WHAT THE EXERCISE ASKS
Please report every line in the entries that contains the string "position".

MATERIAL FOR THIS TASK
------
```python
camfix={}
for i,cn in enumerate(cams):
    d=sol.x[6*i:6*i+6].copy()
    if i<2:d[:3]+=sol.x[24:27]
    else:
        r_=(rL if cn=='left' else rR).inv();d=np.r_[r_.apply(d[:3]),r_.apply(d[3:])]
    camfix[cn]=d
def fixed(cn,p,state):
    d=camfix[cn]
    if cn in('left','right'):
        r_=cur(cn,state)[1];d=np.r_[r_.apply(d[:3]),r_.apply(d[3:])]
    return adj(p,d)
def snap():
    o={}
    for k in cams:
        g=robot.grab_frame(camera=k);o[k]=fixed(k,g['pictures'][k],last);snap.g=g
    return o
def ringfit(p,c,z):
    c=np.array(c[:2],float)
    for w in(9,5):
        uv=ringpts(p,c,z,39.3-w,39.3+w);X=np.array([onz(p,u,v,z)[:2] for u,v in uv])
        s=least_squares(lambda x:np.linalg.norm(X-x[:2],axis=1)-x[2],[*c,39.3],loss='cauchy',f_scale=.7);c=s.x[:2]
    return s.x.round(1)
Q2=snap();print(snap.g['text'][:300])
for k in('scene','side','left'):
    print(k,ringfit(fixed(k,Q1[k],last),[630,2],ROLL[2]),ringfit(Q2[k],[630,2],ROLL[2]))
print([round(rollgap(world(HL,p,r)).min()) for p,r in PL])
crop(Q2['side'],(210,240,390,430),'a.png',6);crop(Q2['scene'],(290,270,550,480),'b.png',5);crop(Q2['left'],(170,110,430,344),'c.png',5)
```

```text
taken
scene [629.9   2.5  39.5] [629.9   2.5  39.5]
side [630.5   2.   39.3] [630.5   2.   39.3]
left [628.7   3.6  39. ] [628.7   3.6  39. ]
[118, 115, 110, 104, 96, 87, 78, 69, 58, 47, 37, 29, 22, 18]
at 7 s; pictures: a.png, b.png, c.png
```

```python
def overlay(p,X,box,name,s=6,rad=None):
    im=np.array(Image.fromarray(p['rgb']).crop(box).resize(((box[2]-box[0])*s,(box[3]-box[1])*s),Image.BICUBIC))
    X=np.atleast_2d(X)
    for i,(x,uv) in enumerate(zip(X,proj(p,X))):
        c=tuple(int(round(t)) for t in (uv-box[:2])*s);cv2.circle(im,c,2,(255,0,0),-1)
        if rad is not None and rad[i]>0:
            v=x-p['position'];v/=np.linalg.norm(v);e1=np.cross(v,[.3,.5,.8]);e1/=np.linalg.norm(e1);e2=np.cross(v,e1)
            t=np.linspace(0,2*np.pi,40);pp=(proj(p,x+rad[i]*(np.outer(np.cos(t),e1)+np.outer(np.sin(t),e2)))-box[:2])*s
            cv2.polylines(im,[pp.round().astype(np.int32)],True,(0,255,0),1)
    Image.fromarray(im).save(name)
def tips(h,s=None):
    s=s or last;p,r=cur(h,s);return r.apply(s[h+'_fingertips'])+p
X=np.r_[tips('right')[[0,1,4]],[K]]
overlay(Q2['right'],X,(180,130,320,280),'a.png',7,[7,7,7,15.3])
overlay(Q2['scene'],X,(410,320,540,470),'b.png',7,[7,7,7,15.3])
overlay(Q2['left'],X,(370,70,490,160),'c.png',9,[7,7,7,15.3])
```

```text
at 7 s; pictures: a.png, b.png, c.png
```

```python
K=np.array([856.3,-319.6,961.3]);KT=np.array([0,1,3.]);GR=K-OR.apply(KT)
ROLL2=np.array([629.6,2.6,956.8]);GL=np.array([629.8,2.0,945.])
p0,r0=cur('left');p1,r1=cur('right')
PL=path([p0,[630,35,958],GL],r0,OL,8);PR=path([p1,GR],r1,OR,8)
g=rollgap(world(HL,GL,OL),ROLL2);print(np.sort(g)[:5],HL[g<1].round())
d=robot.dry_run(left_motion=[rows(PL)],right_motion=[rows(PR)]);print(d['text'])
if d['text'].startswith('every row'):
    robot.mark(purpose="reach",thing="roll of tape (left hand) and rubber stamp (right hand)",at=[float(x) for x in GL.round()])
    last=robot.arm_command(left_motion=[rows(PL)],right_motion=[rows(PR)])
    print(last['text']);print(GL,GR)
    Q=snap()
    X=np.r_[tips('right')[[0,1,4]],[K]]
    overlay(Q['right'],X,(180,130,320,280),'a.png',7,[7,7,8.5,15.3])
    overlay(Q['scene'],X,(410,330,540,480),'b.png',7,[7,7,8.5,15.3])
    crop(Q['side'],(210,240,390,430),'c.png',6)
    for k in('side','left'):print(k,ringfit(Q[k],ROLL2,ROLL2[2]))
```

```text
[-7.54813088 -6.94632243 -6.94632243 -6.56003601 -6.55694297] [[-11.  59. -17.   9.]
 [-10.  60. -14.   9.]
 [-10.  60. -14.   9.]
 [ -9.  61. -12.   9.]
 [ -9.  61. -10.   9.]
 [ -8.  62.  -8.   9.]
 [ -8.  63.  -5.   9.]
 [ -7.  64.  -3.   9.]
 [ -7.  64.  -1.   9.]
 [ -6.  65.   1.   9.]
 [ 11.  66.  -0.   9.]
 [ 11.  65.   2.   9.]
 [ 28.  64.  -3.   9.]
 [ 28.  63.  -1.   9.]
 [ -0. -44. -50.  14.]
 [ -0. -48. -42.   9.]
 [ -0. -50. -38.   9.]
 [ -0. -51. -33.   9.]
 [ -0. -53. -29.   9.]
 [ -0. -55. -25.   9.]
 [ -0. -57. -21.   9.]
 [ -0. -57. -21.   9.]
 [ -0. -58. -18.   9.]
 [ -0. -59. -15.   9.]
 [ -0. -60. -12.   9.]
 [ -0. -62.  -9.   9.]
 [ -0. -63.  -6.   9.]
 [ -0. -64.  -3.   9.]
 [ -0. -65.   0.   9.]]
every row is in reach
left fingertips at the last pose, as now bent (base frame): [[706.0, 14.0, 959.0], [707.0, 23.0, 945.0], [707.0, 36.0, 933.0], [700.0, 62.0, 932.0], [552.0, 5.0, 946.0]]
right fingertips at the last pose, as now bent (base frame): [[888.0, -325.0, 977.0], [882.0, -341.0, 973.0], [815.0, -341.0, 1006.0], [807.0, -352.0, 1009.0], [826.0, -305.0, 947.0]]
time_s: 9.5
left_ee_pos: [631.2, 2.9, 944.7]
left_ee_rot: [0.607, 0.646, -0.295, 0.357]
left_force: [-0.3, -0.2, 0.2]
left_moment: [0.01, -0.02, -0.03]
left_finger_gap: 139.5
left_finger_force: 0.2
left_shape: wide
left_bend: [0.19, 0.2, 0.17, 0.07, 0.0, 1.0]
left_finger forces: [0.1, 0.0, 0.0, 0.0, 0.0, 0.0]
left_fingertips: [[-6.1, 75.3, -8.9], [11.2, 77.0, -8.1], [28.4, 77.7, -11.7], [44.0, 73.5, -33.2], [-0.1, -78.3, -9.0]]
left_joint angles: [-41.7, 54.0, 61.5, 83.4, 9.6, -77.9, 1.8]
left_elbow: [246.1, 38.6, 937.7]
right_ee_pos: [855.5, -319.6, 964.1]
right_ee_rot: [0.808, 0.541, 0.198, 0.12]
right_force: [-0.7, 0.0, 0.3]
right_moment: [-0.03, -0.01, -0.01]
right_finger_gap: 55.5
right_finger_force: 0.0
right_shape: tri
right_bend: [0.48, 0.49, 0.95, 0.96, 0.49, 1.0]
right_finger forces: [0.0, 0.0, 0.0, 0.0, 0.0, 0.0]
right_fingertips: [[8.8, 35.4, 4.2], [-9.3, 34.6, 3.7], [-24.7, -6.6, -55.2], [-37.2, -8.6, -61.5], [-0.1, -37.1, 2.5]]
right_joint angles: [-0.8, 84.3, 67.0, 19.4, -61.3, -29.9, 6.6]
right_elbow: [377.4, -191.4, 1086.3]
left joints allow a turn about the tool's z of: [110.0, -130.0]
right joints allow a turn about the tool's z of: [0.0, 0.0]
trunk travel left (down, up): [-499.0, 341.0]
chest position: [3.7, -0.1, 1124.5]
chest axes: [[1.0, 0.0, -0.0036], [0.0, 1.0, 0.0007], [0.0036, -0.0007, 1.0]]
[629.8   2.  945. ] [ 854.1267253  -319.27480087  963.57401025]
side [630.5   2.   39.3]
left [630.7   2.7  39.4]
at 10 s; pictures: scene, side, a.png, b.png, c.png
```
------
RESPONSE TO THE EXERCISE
            v=x-p['position'];v/=np.linalg.norm(v);e1=np.cross(v,[.3,.5,.8]);e1/=np.linalg.norm(e1);e2=np.cross(v,e1)
chest position: [3.7, -0.1, 1124.5]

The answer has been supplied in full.